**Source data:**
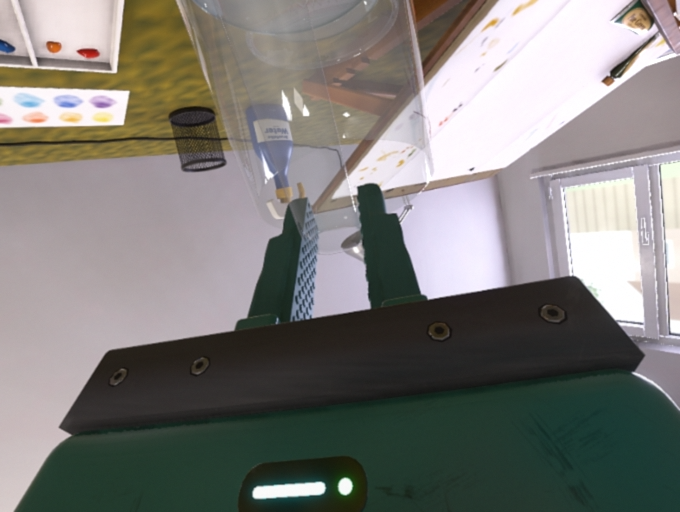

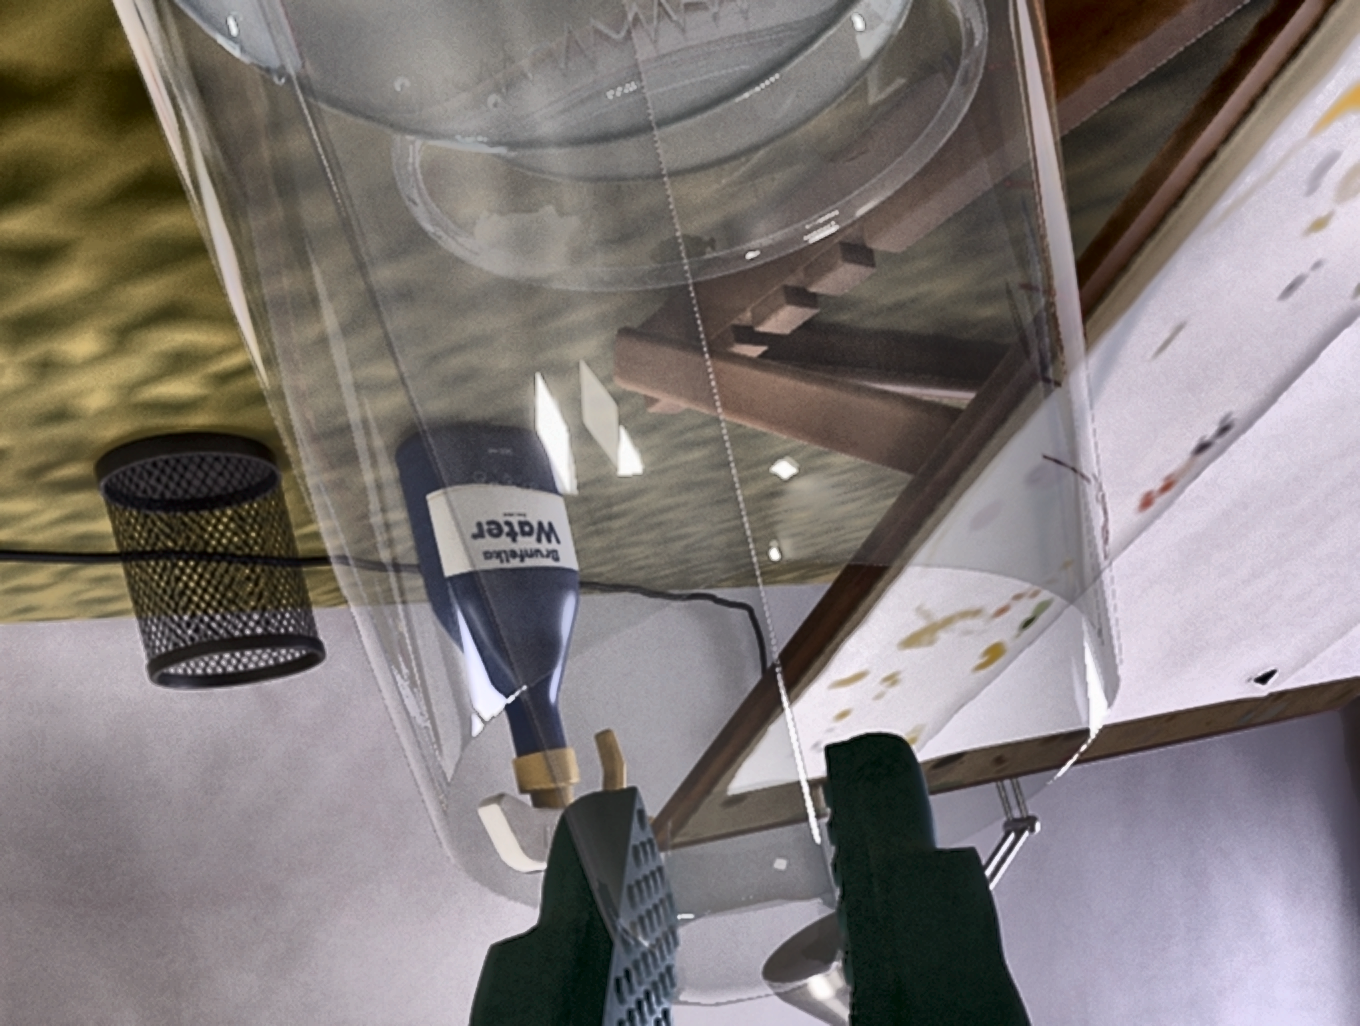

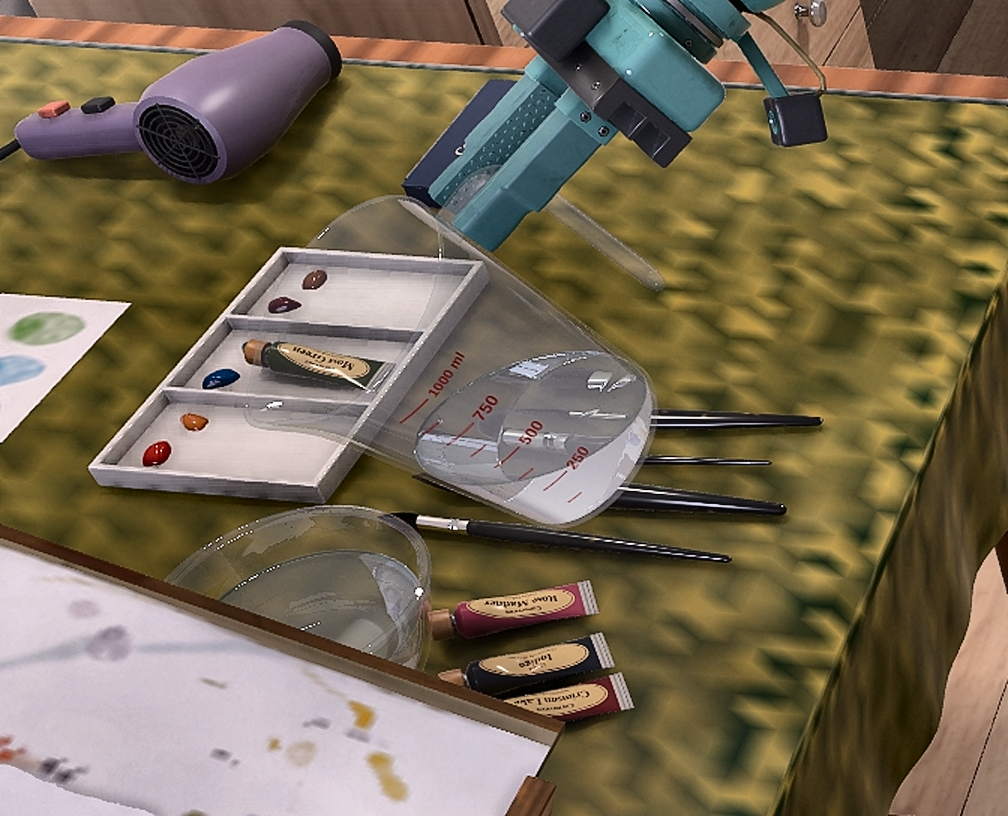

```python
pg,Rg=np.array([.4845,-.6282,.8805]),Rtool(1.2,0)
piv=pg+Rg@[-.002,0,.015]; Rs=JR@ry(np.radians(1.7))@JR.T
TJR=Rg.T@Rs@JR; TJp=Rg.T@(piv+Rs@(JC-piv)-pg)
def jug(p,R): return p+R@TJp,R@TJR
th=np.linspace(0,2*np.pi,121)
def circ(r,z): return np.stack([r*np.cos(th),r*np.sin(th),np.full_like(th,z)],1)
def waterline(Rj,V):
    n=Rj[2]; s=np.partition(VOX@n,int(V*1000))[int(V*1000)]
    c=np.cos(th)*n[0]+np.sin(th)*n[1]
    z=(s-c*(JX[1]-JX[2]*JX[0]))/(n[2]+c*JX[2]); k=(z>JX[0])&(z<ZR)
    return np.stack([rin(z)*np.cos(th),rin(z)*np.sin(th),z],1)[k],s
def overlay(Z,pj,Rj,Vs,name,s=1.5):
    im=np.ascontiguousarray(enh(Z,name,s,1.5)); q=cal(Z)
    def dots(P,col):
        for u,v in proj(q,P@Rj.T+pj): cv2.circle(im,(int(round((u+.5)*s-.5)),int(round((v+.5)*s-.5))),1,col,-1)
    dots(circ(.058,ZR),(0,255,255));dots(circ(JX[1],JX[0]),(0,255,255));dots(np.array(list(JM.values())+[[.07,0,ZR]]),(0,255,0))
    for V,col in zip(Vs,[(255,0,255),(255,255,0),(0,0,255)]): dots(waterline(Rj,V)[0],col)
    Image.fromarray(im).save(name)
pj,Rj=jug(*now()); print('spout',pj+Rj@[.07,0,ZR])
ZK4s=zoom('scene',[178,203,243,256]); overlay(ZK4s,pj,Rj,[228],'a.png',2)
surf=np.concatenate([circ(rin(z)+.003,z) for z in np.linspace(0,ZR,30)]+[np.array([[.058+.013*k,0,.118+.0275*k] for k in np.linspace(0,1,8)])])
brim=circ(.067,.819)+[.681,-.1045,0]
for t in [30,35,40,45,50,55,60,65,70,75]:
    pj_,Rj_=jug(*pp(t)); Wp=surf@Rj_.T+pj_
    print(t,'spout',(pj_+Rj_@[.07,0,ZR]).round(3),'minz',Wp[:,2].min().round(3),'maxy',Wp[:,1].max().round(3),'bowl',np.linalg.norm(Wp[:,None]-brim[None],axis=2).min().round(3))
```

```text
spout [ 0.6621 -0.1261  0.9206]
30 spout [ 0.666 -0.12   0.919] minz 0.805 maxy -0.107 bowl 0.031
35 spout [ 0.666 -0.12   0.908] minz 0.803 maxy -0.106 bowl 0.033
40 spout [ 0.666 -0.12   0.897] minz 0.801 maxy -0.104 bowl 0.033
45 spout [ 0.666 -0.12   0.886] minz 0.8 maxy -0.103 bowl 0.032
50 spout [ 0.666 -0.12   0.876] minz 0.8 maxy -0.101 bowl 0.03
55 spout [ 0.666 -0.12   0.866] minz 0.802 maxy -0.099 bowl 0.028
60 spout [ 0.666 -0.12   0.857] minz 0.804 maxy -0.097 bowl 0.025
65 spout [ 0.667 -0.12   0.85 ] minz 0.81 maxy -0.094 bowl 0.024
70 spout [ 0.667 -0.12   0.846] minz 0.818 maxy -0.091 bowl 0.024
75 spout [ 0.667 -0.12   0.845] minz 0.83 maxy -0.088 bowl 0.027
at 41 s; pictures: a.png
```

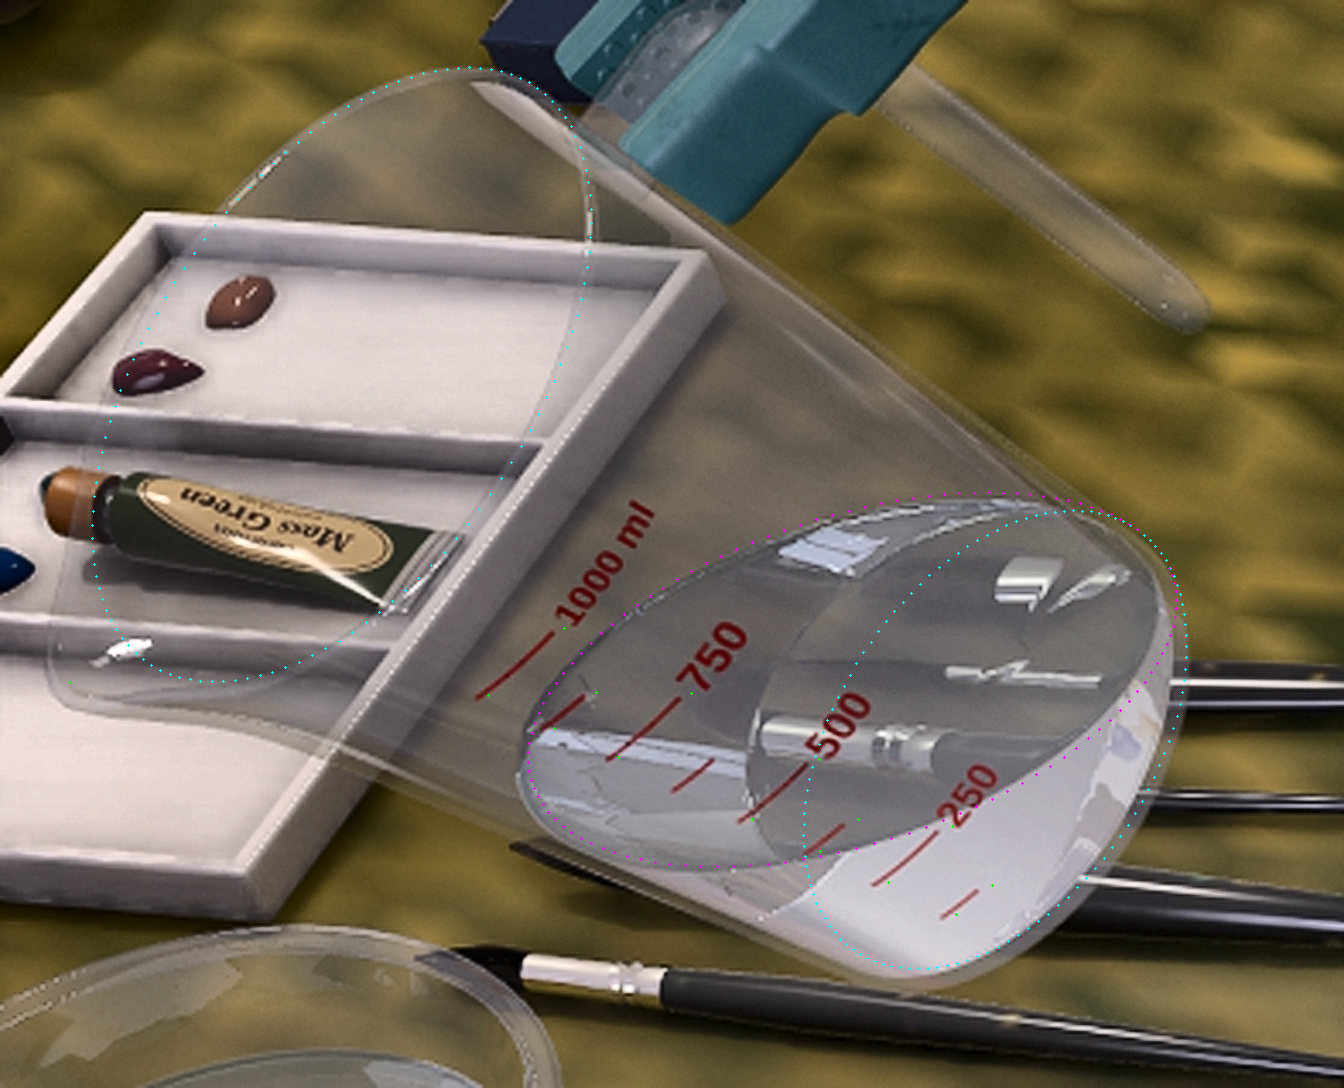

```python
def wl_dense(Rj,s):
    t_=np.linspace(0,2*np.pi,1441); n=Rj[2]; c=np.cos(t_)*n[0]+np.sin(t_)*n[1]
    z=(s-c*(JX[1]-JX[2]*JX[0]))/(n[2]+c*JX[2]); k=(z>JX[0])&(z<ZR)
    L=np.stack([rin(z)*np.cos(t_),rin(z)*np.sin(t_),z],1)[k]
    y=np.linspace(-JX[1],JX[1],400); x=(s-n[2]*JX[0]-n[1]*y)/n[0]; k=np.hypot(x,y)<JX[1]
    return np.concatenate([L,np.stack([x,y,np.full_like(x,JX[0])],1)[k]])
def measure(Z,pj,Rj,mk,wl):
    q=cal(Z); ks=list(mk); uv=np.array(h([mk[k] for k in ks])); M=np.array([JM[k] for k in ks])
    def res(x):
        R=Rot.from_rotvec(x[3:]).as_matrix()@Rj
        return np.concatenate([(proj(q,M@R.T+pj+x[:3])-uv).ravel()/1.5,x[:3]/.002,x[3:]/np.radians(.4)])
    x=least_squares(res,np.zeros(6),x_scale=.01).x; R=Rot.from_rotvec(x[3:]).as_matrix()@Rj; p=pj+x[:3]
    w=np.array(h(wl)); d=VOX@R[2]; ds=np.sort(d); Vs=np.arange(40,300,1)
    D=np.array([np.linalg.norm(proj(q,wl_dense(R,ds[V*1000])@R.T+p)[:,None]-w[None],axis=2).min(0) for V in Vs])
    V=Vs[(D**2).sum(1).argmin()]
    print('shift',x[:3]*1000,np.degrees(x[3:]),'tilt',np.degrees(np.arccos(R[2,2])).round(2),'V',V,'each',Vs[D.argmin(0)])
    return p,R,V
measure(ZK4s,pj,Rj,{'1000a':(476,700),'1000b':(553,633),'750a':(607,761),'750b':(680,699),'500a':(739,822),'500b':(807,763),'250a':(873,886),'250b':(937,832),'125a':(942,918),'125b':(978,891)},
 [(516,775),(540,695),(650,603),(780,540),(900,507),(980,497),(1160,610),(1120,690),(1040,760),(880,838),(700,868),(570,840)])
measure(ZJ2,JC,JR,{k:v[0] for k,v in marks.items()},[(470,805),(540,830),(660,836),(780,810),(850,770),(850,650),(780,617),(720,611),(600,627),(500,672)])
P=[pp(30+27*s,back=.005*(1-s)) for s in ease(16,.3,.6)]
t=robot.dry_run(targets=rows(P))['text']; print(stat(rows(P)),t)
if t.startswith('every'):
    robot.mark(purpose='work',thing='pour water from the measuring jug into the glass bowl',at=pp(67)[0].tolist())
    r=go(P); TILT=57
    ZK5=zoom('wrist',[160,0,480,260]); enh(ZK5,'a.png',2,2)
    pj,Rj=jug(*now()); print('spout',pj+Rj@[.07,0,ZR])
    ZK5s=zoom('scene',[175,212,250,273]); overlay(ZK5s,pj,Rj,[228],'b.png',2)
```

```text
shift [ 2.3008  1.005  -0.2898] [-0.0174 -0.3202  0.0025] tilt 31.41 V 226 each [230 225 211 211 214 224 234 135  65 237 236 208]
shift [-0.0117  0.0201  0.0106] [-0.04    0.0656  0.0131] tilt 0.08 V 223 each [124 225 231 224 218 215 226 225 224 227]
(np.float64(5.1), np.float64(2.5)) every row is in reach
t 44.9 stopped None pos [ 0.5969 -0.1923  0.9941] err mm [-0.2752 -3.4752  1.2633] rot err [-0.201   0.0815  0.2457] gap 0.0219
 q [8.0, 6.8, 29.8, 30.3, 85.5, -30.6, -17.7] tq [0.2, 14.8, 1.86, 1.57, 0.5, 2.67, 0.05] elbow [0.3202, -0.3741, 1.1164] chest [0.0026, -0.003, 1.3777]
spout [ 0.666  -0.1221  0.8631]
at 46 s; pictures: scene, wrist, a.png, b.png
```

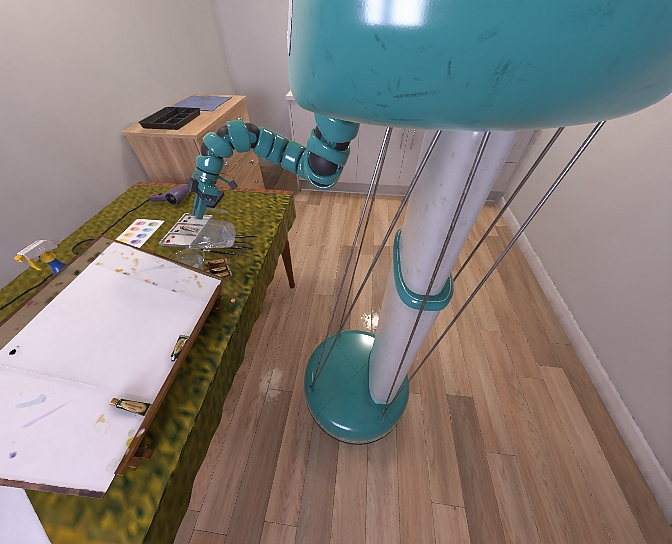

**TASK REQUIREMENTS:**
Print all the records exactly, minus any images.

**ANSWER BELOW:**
```python
pg,Rg=np.array([.4845,-.6282,.8805]),Rtool(1.2,0)
piv=pg+Rg@[-.002,0,.015]; Rs=JR@ry(np.radians(1.7))@JR.T
TJR=Rg.T@Rs@JR; TJp=Rg.T@(piv+Rs@(JC-piv)-pg)
def jug(p,R): return p+R@TJp,R@TJR
th=np.linspace(0,2*np.pi,121)
def circ(r,z): return np.stack([r*np.cos(th),r*np.sin(th),np.full_like(th,z)],1)
def waterline(Rj,V):
    n=Rj[2]; s=np.partition(VOX@n,int(V*1000))[int(V*1000)]
    c=np.cos(th)*n[0]+np.sin(th)*n[1]
    z=(s-c*(JX[1]-JX[2]*JX[0]))/(n[2]+c*JX[2]); k=(z>JX[0])&(z<ZR)
    return np.stack([rin(z)*np.cos(th),rin(z)*np.sin(th),z],1)[k],s
def overlay(Z,pj,Rj,Vs,name,s=1.5):
    im=np.ascontiguousarray(enh(Z,name,s,1.5)); q=cal(Z)
    def dots(P,col):
        for u,v in proj(q,P@Rj.T+pj): cv2.circle(im,(int(round((u+.5)*s-.5)),int(round((v+.5)*s-.5))),1,col,-1)
    dots(circ(.058,ZR),(0,255,255));dots(circ(JX[1],JX[0]),(0,255,255));dots(np.array(list(JM.values())+[[.07,0,ZR]]),(0,255,0))
    for V,col in zip(Vs,[(255,0,255),(255,255,0),(0,0,255)]): dots(waterline(Rj,V)[0],col)
    Image.fromarray(im).save(name)
pj,Rj=jug(*now()); print('spout',pj+Rj@[.07,0,ZR])
ZK4s=zoom('scene',[178,203,243,256]); overlay(ZK4s,pj,Rj,[228],'a.png',2)
surf=np.concatenate([circ(rin(z)+.003,z) for z in np.linspace(0,ZR,30)]+[np.array([[.058+.013*k,0,.118+.0275*k] for k in np.linspace(0,1,8)])])
brim=circ(.067,.819)+[.681,-.1045,0]
for t in [30,35,40,45,50,55,60,65,70,75]:
    pj_,Rj_=jug(*pp(t)); Wp=surf@Rj_.T+pj_
    print(t,'spout',(pj_+Rj_@[.07,0,ZR]).round(3),'minz',Wp[:,2].min().round(3),'maxy',Wp[:,1].max().round(3),'bowl',np.linalg.norm(Wp[:,None]-brim[None],axis=2).min().round(3))
```

```text
spout [ 0.6621 -0.1261  0.9206]
30 spout [ 0.666 -0.12   0.919] minz 0.805 maxy -0.107 bowl 0.031
35 spout [ 0.666 -0.12   0.908] minz 0.803 maxy -0.106 bowl 0.033
40 spout [ 0.666 -0.12   0.897] minz 0.801 maxy -0.104 bowl 0.033
45 spout [ 0.666 -0.12   0.886] minz 0.8 maxy -0.103 bowl 0.032
50 spout [ 0.666 -0.12   0.876] minz 0.8 maxy -0.101 bowl 0.03
55 spout [ 0.666 -0.12   0.866] minz 0.802 maxy -0.099 bowl 0.028
60 spout [ 0.666 -0.12   0.857] minz 0.804 maxy -0.097 bowl 0.025
65 spout [ 0.667 -0.12   0.85 ] minz 0.81 maxy -0.094 bowl 0.024
70 spout [ 0.667 -0.12   0.846] minz 0.818 maxy -0.091 bowl 0.024
75 spout [ 0.667 -0.12   0.845] minz 0.83 maxy -0.088 bowl 0.027
at 41 s; pictures: a.png
```


```python
def wl_dense(Rj,s):
    t_=np.linspace(0,2*np.pi,1441); n=Rj[2]; c=np.cos(t_)*n[0]+np.sin(t_)*n[1]
    z=(s-c*(JX[1]-JX[2]*JX[0]))/(n[2]+c*JX[2]); k=(z>JX[0])&(z<ZR)
    L=np.stack([rin(z)*np.cos(t_),rin(z)*np.sin(t_),z],1)[k]
    y=np.linspace(-JX[1],JX[1],400); x=(s-n[2]*JX[0]-n[1]*y)/n[0]; k=np.hypot(x,y)<JX[1]
    return np.concatenate([L,np.stack([x,y,np.full_like(x,JX[0])],1)[k]])
def measure(Z,pj,Rj,mk,wl):
    q=cal(Z); ks=list(mk); uv=np.array(h([mk[k] for k in ks])); M=np.array([JM[k] for k in ks])
    def res(x):
        R=Rot.from_rotvec(x[3:]).as_matrix()@Rj
        return np.concatenate([(proj(q,M@R.T+pj+x[:3])-uv).ravel()/1.5,x[:3]/.002,x[3:]/np.radians(.4)])
    x=least_squares(res,np.zeros(6),x_scale=.01).x; R=Rot.from_rotvec(x[3:]).as_matrix()@Rj; p=pj+x[:3]
    w=np.array(h(wl)); d=VOX@R[2]; ds=np.sort(d); Vs=np.arange(40,300,1)
    D=np.array([np.linalg.norm(proj(q,wl_dense(R,ds[V*1000])@R.T+p)[:,None]-w[None],axis=2).min(0) for V in Vs])
    V=Vs[(D**2).sum(1).argmin()]
    print('shift',x[:3]*1000,np.degrees(x[3:]),'tilt',np.degrees(np.arccos(R[2,2])).round(2),'V',V,'each',Vs[D.argmin(0)])
    return p,R,V
measure(ZK4s,pj,Rj,{'1000a':(476,700),'1000b':(553,633),'750a':(607,761),'750b':(680,699),'500a':(739,822),'500b':(807,763),'250a':(873,886),'250b':(937,832),'125a':(942,918),'125b':(978,891)},
 [(516,775),(540,695),(650,603),(780,540),(900,507),(980,497),(1160,610),(1120,690),(1040,760),(880,838),(700,868),(570,840)])
measure(ZJ2,JC,JR,{k:v[0] for k,v in marks.items()},[(470,805),(540,830),(660,836),(780,810),(850,770),(850,650),(780,617),(720,611),(600,627),(500,672)])
P=[pp(30+27*s,back=.005*(1-s)) for s in ease(16,.3,.6)]
t=robot.dry_run(targets=rows(P))['text']; print(stat(rows(P)),t)
if t.startswith('every'):
    robot.mark(purpose='work',thing='pour water from the measuring jug into the glass bowl',at=pp(67)[0].tolist())
    r=go(P); TILT=57
    ZK5=zoom('wrist',[160,0,480,260]); enh(ZK5,'a.png',2,2)
    pj,Rj=jug(*now()); print('spout',pj+Rj@[.07,0,ZR])
    ZK5s=zoom('scene',[175,212,250,273]); overlay(ZK5s,pj,Rj,[228],'b.png',2)
```

```text
shift [ 2.3008  1.005  -0.2898] [-0.0174 -0.3202  0.0025] tilt 31.41 V 226 each [230 225 211 211 214 224 234 135  65 237 236 208]
shift [-0.0117  0.0201  0.0106] [-0.04    0.0656  0.0131] tilt 0.08 V 223 each [124 225 231 224 218 215 226 225 224 227]
(np.float64(5.1), np.float64(2.5)) every row is in reach
t 44.9 stopped None pos [ 0.5969 -0.1923  0.9941] err mm [-0.2752 -3.4752  1.2633] rot err [-0.201   0.0815  0.2457] gap 0.0219
 q [8.0, 6.8, 29.8, 30.3, 85.5, -30.6, -17.7] tq [0.2, 14.8, 1.86, 1.57, 0.5, 2.67, 0.05] elbow [0.3202, -0.3741, 1.1164] chest [0.0026, -0.003, 1.3777]
spout [ 0.666  -0.1221  0.8631]
at 46 s; pictures: scene, wrist, a.png, b.png
```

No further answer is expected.